04. You realise you are the observer to your thoughts.
When you slow down and stay silent, the one constant you notice is your thoughts. Thoughts roll in and out constantly without your decision to. Your thoughts are involuntary. When you truly witness this, you realise that. It sounds so simple but it’s easy to forget or not even realise as when you are caught up so in busy, modern day life you aren’t always paying attention to the nature of your thoughts.
Your thoughts feel as if they are reality because they pop up in there… thoughts are not facts, they are just that… thoughts. You are the observer, it’s like watching clouds go by. Not only that you truly notice how many thoughts you have a day, it is known we have 60,000!
05. You rely on your phone more than you think.
Given I was going to go full cold turkey on speaking, I thought I would do the same with using my phone. I locked it up alongside my passport in the lockers available at the front of the retreat. Being away from my phone meant I was unable to keep in touch with friends at the touch of a button or to even check the time. Those are the obvious things one would expect when dithcing your phone.
I came to realise that I also used my phone to buffer. Buffering is something we do to keep us from experiencing our lives. We do it when we want to avoid feeling something or doing something. In this case, I realised that I used my phone often to avoid being in the moment with myself.
When I’m bored, I usually reach out for my phone and endlessly scroll.
When it’s silent, I usually reach out for my phone so I don’t feel awkward.
When I don’t want to focus on something within my thoughts, I reach out for my phone.
Without my phone, I had no buffer, no choice but to be at one with myself. To listen to my thoughts. To feel everything within my body. Whilst it was hard at first, I loved having the opportunity to disconnect from the external world and reconnect with myself within.
06. You can get to know someone without speaking to them.

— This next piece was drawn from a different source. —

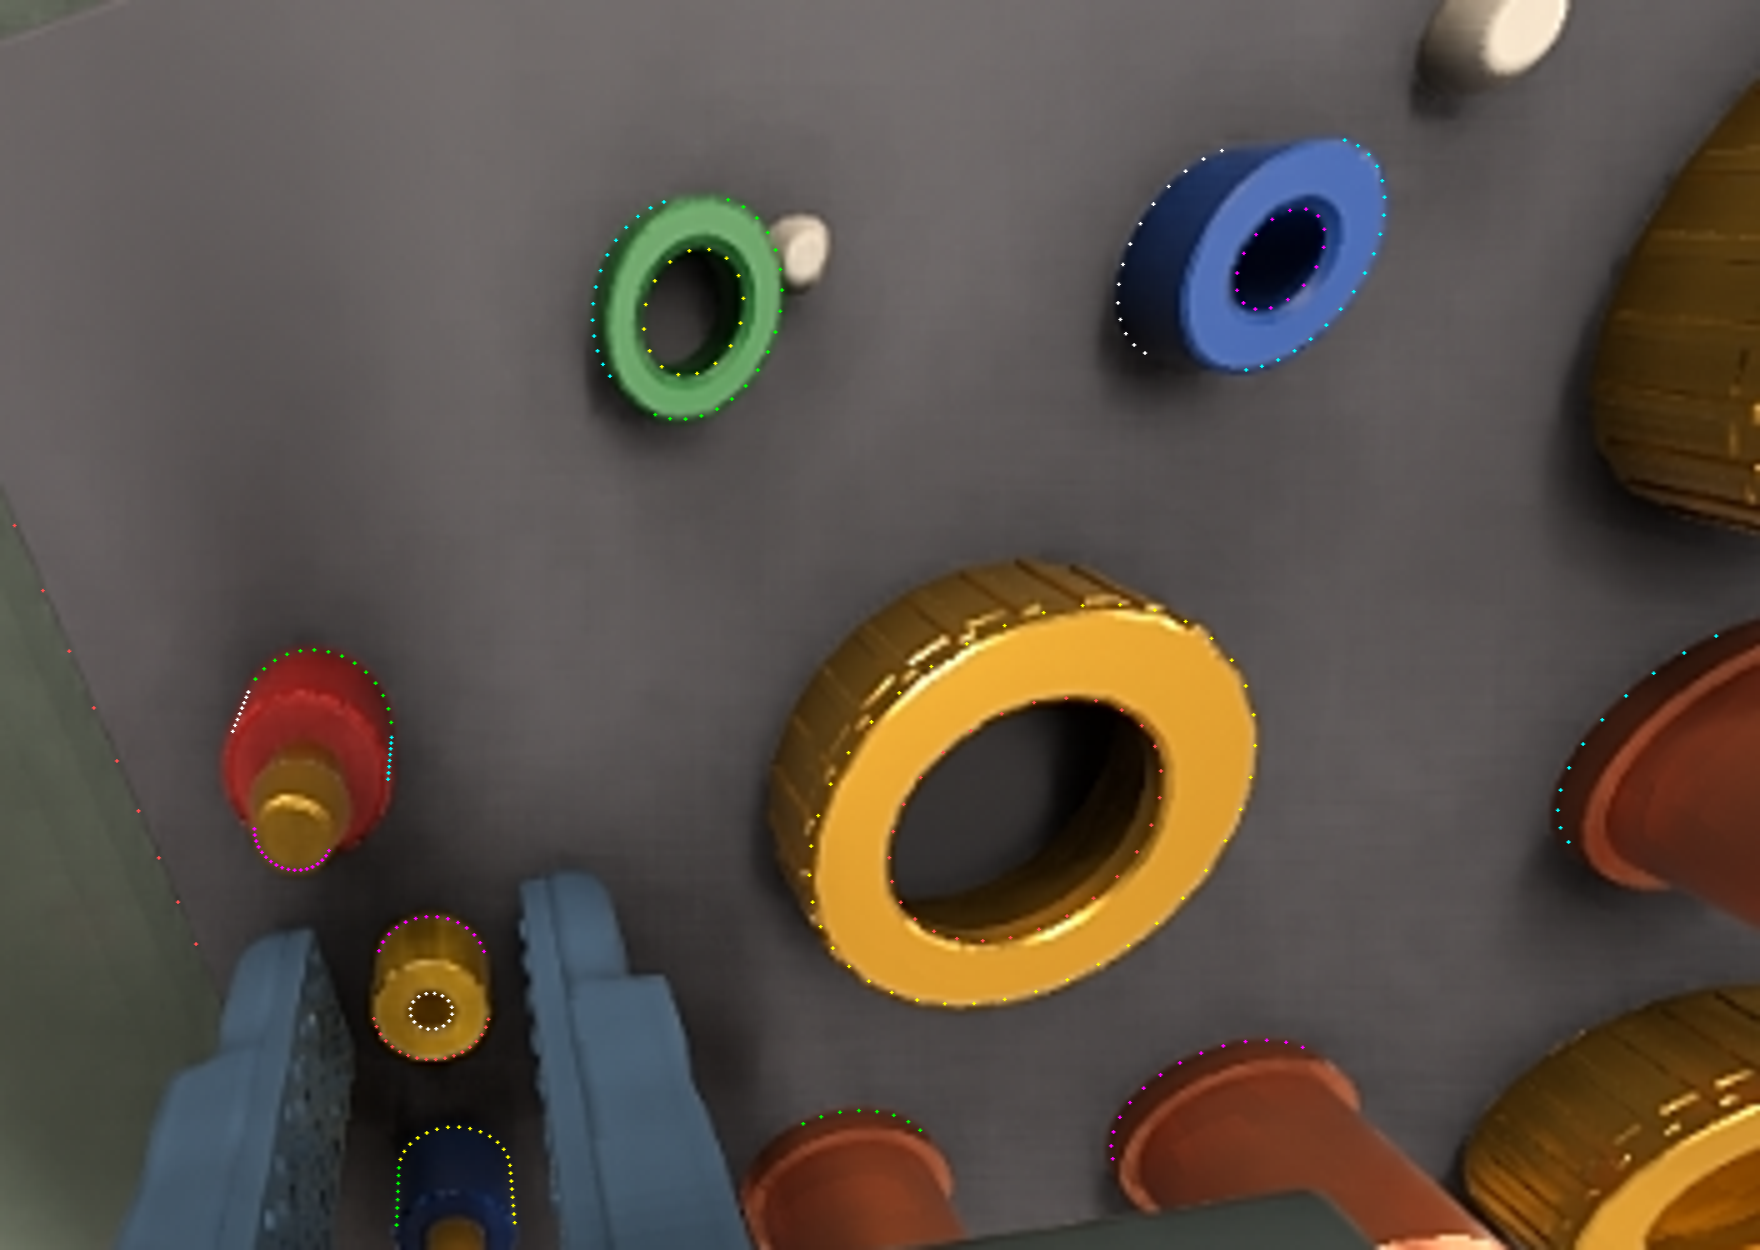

There’s a classic saying, “the vibes don’t lie.” Even with words, people’s energy is palpable. You can feel when someone is sad and nursing a broken heart. You can feel when someone is at peace with themselves.
Further to that, you learn to really observe people’s mannerisms and movements. I found myself intrigued when I saw what someone had chosen to eat or what to read. As with observation it’s all in the eyes when you make eye contact with someone. The eyes truly are the window to the soul.

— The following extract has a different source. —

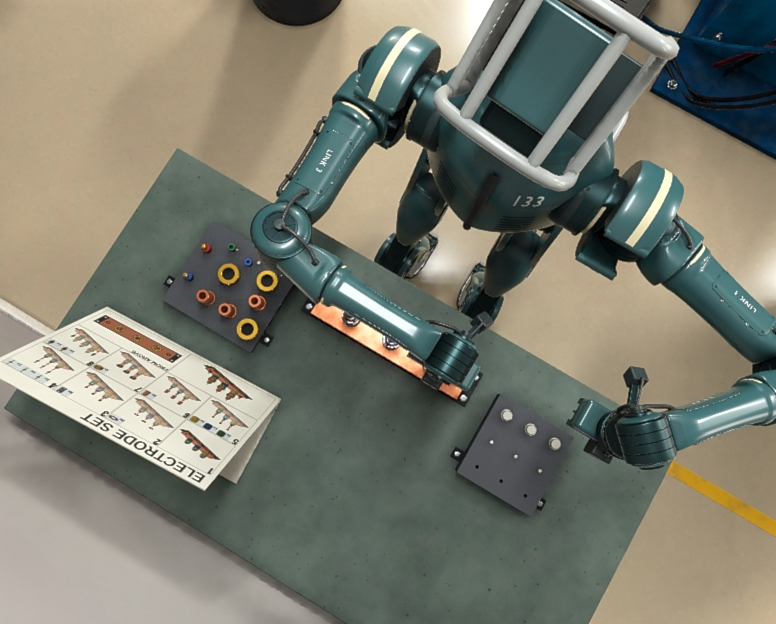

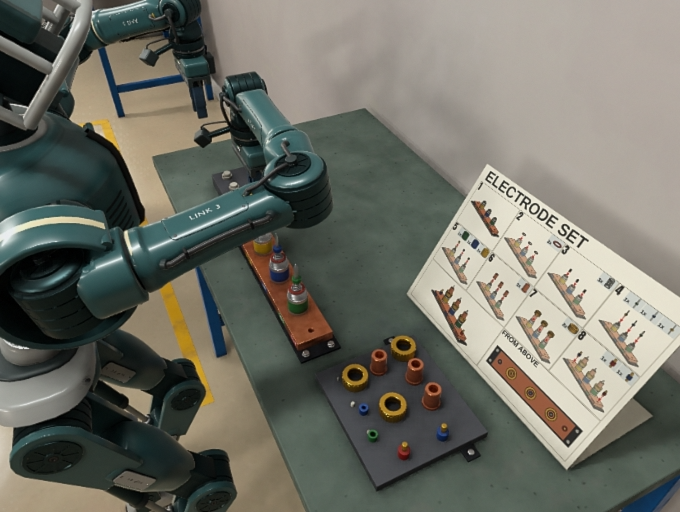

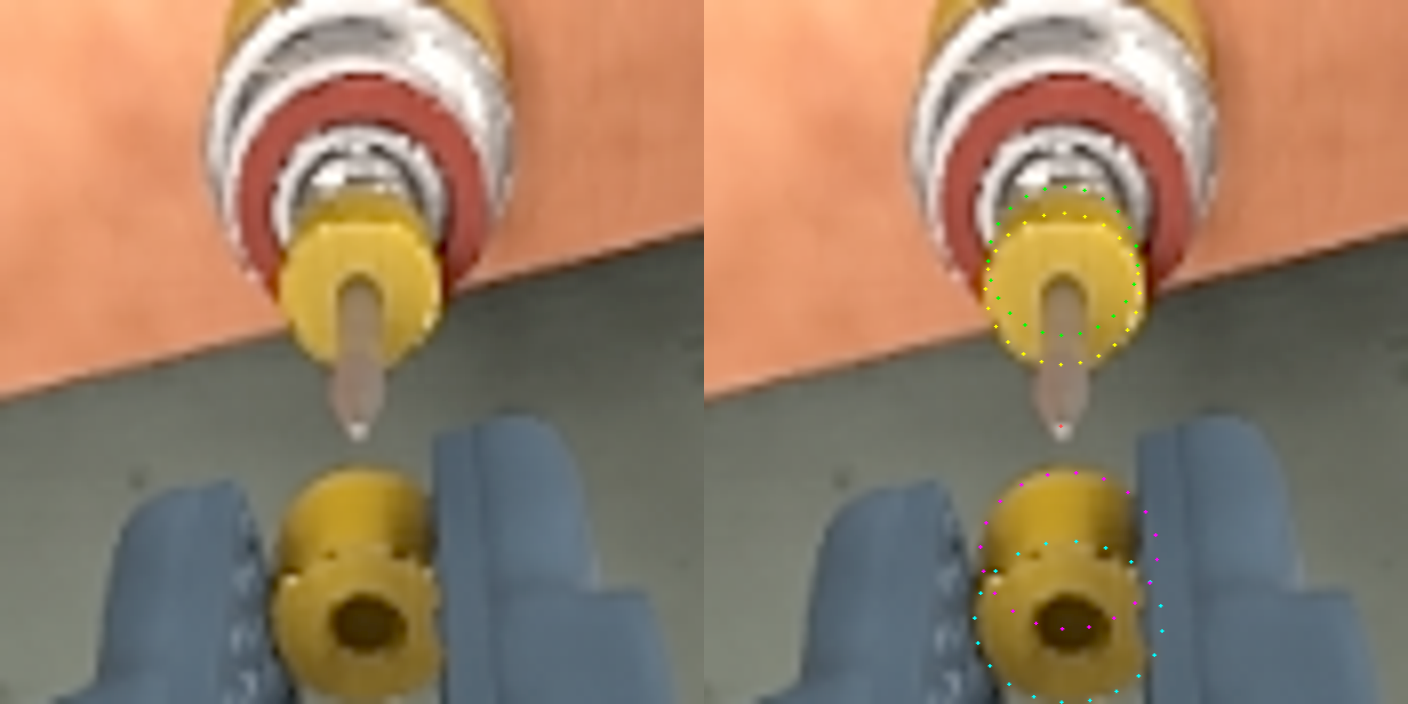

07. You can find love whilst being silent.
It’s true what they say, we fall in love with our hearts. On the final day of my retreat, we were went on a day excursion to Batu Karu temple. The beautiful template is known to be the source of all water in Bali and where locals make an annual pilgrimage each year in gratitude.

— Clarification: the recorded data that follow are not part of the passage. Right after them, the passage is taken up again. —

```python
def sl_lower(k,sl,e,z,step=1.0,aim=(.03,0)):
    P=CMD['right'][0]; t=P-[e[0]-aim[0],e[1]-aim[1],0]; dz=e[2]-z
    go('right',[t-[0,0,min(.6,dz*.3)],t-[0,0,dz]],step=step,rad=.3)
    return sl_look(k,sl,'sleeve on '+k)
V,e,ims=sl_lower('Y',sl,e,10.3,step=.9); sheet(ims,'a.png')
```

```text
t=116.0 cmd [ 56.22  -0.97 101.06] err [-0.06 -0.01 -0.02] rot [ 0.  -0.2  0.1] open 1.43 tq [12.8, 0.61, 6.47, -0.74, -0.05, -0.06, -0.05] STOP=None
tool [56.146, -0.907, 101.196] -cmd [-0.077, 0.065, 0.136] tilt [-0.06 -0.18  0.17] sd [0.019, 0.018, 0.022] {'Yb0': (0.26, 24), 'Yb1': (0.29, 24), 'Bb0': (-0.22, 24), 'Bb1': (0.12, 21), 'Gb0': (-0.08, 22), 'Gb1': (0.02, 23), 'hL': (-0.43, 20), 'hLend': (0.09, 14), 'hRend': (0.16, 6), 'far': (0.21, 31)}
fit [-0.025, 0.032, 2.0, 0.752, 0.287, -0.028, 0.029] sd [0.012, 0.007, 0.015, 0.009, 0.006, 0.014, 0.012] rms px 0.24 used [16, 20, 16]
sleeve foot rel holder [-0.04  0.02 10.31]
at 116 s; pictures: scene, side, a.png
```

It is important to note here that outside the retreat, you are permitted to speak if you wish. Given it was my last day and I almost lost my passport, I ended up speaking to my group. This is how I met the lovely ‘E’. I had noticed her on the retreat, however as it was silent I did not speak to her. We became friends from this moment and kept in touch over Instagram.
My heart was filled with joy when she messaged me and I found out that she had met someone on the silent retreat! To this day she has moved overseas to be with her now husband and have they have the most gorgeous little boy together.
It just shows that love goes beyond physically speaking, it can be see with the eyes and felt with the heart. The small moments E and her husband got to speak (between large gaps of silence) went onto spark a beautiful love. So inspiring! Just shows you never know where or when you may meet the love of your life.
If you've always wanted to experience a silent retreat... you should do it!
It is one thing to read about it, another to experience it for yourself. I am so glad I got to stay a few nights at the Bali Silent Retreat. As you can see it taught me so much and now I truly savour silence. Silence is a great teacher.